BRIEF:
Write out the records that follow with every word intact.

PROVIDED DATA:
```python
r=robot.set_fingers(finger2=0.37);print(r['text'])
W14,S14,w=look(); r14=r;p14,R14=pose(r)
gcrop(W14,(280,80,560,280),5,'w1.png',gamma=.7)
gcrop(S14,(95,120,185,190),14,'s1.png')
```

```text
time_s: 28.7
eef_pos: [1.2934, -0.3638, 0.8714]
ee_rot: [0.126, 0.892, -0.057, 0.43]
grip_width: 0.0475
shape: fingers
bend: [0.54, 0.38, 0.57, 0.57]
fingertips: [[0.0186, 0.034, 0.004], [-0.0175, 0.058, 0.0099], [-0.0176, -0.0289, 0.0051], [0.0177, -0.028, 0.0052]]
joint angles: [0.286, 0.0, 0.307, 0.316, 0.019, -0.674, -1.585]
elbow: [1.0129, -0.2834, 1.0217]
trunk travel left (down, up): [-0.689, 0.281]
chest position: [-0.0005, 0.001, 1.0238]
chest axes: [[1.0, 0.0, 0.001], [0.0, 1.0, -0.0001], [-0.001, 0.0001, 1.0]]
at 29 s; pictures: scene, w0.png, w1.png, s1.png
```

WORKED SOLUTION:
```python
r=robot.set_fingers(finger2=0.37);print(r['text'])
W14,S14,w=look(); r14=r;p14,R14=pose(r)
gcrop(W14,(280,80,560,280),5,'w1.png',gamma=.7)
gcrop(S14,(95,120,185,190),14,'s1.png')
```

```text
time_s: 28.7
eef_pos: [1.2934, -0.3638, 0.8714]
ee_rot: [0.126, 0.892, -0.057, 0.43]
grip_width: 0.0475
shape: fingers
bend: [0.54, 0.38, 0.57, 0.57]
fingertips: [[0.0186, 0.034, 0.004], [-0.0175, 0.058, 0.0099], [-0.0176, -0.0289, 0.0051], [0.0177, -0.028, 0.0052]]
joint angles: [0.286, 0.0, 0.307, 0.316, 0.019, -0.674, -1.585]
elbow: [1.0129, -0.2834, 1.0217]
trunk travel left (down, up): [-0.689, 0.281]
chest position: [-0.0005, 0.001, 1.0238]
chest axes: [[1.0, 0.0, 0.001], [0.0, 1.0, -0.0001], [-0.001, 0.0001, 1.0]]
at 29 s; pictures: scene, w0.png, w1.png, s1.png
```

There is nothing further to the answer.